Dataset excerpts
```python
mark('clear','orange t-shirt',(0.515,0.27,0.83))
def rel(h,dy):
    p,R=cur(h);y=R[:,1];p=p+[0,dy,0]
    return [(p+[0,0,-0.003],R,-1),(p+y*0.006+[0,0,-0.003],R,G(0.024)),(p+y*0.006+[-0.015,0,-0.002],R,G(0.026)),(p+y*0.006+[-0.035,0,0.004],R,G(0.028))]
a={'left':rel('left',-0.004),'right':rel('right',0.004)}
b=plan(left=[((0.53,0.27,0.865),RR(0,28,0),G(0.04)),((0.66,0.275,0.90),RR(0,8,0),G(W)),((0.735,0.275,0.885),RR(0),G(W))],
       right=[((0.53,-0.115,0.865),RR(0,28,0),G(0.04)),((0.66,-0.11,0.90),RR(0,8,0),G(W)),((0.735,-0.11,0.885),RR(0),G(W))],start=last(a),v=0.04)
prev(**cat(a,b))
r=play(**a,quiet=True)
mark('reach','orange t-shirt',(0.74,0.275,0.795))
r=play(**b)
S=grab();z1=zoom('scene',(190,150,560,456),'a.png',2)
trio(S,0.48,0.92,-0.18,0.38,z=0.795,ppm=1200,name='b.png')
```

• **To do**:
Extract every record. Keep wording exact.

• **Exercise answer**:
```python
mark('clear','orange t-shirt',(0.515,0.27,0.83))
def rel(h,dy):
    p,R=cur(h);y=R[:,1];p=p+[0,dy,0]
    return [(p+[0,0,-0.003],R,-1),(p+y*0.006+[0,0,-0.003],R,G(0.024)),(p+y*0.006+[-0.015,0,-0.002],R,G(0.026)),(p+y*0.006+[-0.035,0,0.004],R,G(0.028))]
a={'left':rel('left',-0.004),'right':rel('right',0.004)}
b=plan(left=[((0.53,0.27,0.865),RR(0,28,0),G(0.04)),((0.66,0.275,0.90),RR(0,8,0),G(W)),((0.735,0.275,0.885),RR(0),G(W))],
       right=[((0.53,-0.115,0.865),RR(0,28,0),G(0.04)),((0.66,-0.11,0.90),RR(0,8,0),G(W)),((0.735,-0.11,0.885),RR(0),G(W))],start=last(a),v=0.04)
prev(**cat(a,b))
r=play(**a,quiet=True)
mark('reach','orange t-shirt',(0.74,0.275,0.795))
r=play(**b)
S=grab();z1=zoom('scene',(190,150,560,456),'a.png',2)
trio(S,0.48,0.92,-0.18,0.38,z=0.795,ppm=1200,name='b.png')
```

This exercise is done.